Tudo certo nas palavras, mas tendo em conta que isto não é um portal de política ou comentário social, ficamos muito curiosos para ver qual será a resposta que o conjunto de Deschamps vai dar dentro das quatro linhas, na segunda-feira, com a Áustria, sabendo que estarão sob atenção redobrada no próprio país e, quer ganhem ou percam, serão sempre alvo de críticas.
Hey Jude, acorda os teus colegas
É isto um candidato? Torço sempre o nariz quando, em conversas com amigos e colegas, ouço que os ingleses são candidatos - e há quem diga favoritos! - a vencer a competição. Não pela falta de qualidade e profundidade de plantel, isso é inegável, embora não ache que seja superior à seleção portuguesa ou francesa.
Mas é uma lenga-lenga que cansa, estar sempre a ouvir que são candidatos, que o futebol vai voltar para casa e que onde vão partem tudo, já dizia aquele senhor da Liga dos Últimos. É muita moral para quem não ganha nada desde 1966. Apesar de reconhecer mérito a Southgate pelo trabalho de oito anos realizado para lançar esta geração, não acredito que seja com este treinador que voltem à rota dos troféus.
A capacidade está lá, mau era para quem tem jogadores como Rice, Saka, Bellingham, Kane e Foden. E os primeiros minutos do jogo contra a Sérvia - privados da figura-maior Dusan Tadic, no banco - provaram isso mesmo, aliás, o domínio foi tal que só ao fim de 5 minutos e 59 segundos é que os sérvios conseguiram fazer um passe.
A primeira parte foi de sentido único, comandados por um Bellingham ao qual já faltam adjetivos para descrever.

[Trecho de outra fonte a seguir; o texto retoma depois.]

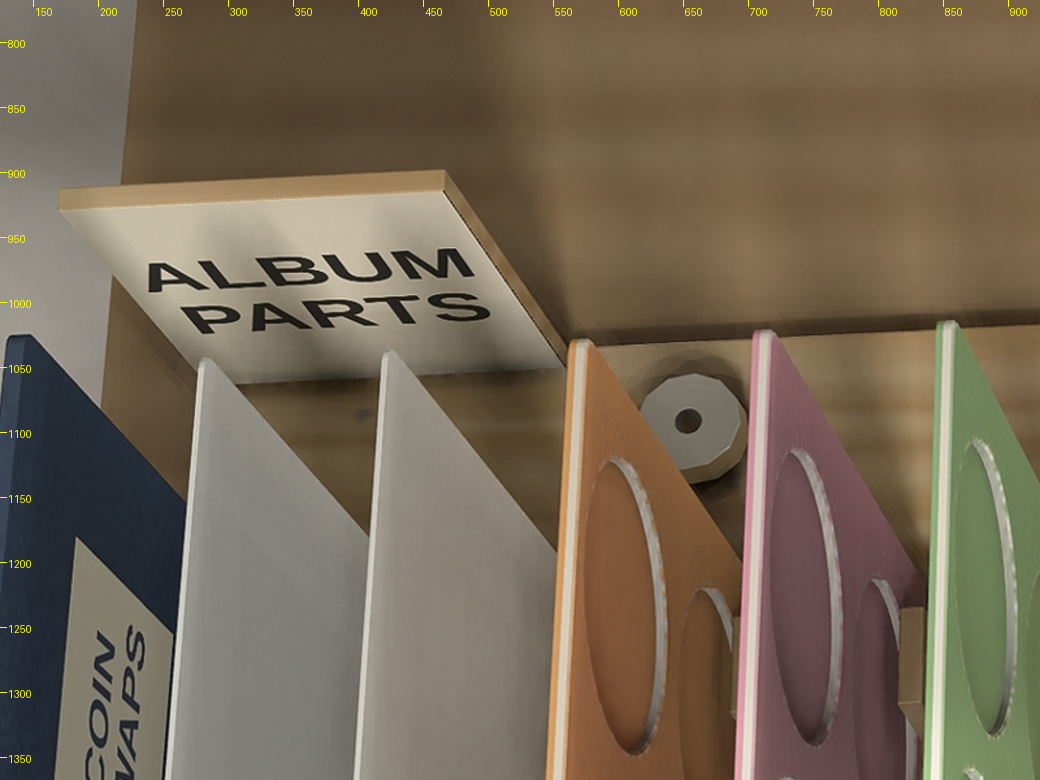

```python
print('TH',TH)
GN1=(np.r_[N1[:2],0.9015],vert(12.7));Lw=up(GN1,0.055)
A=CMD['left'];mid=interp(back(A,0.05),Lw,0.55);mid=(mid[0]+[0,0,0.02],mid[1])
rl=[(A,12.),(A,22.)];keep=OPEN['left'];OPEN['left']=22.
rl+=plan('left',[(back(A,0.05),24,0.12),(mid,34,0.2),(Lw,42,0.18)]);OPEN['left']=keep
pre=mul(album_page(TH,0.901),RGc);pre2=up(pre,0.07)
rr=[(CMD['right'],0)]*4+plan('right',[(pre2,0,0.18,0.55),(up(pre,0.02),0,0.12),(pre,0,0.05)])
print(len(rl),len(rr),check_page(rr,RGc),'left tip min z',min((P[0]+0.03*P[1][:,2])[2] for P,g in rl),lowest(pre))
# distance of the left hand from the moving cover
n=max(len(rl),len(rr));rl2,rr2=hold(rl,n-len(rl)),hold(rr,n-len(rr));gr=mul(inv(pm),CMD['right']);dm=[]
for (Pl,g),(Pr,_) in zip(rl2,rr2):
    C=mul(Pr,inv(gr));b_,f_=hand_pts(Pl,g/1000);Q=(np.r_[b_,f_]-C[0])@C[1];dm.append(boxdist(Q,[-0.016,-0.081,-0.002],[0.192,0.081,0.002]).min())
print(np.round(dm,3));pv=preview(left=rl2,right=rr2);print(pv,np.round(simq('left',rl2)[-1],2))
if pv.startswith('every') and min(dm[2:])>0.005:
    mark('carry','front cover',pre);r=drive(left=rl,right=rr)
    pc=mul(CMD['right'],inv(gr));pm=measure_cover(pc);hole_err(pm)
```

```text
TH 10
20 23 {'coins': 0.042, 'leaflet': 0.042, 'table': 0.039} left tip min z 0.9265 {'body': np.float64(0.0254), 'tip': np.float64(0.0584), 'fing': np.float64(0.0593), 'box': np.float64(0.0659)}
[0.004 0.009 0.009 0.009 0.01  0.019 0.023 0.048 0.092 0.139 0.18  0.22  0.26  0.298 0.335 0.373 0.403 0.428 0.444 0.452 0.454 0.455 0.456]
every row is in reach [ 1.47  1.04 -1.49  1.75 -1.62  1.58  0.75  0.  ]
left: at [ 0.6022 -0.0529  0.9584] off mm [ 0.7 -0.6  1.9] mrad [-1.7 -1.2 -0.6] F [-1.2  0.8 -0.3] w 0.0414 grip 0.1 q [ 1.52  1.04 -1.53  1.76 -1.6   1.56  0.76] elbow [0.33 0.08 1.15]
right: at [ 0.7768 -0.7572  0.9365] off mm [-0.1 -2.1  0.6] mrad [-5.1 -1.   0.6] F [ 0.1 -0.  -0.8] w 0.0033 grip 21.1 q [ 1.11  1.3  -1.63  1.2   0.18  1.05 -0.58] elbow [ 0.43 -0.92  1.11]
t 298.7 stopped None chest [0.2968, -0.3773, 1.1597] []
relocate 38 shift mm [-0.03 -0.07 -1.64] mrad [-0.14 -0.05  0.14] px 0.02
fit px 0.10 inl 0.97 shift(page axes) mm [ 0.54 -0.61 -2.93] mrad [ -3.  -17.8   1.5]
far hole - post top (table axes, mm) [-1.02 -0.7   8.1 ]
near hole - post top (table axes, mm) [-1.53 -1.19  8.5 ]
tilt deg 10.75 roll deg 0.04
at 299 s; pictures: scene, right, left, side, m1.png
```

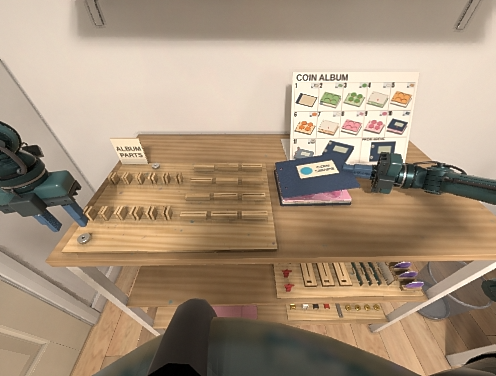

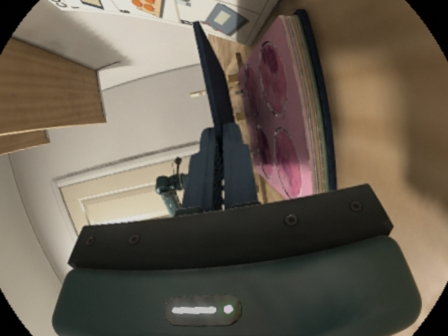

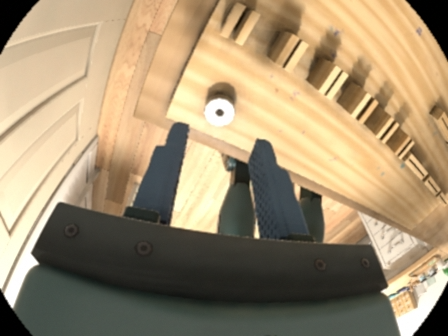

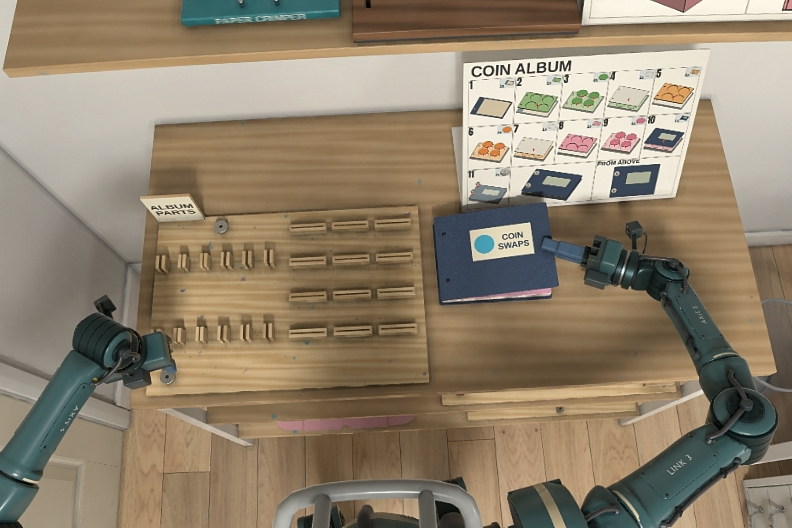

Com apenas 20 anos, traz a mentalidade vencedora que tanta falta faz à equipa e aos adeptos: no fundo é o "falar menos, jogar mais". Mas, na segunda, lá voltaram os fantasmas de quem não consegue fechar o resultado e o conservadorismo de Southgate, que permitiram à Sérvia subir no campo e ameaçar o empate.
Mesmo com uma equipa muito superior e com o claro domínio na primeira parte, a Inglaterra somou apenas três remates à baliza. Caso para dizer que os Três Leões miaram e só Bellingham rugiu (leia aqui a crónica).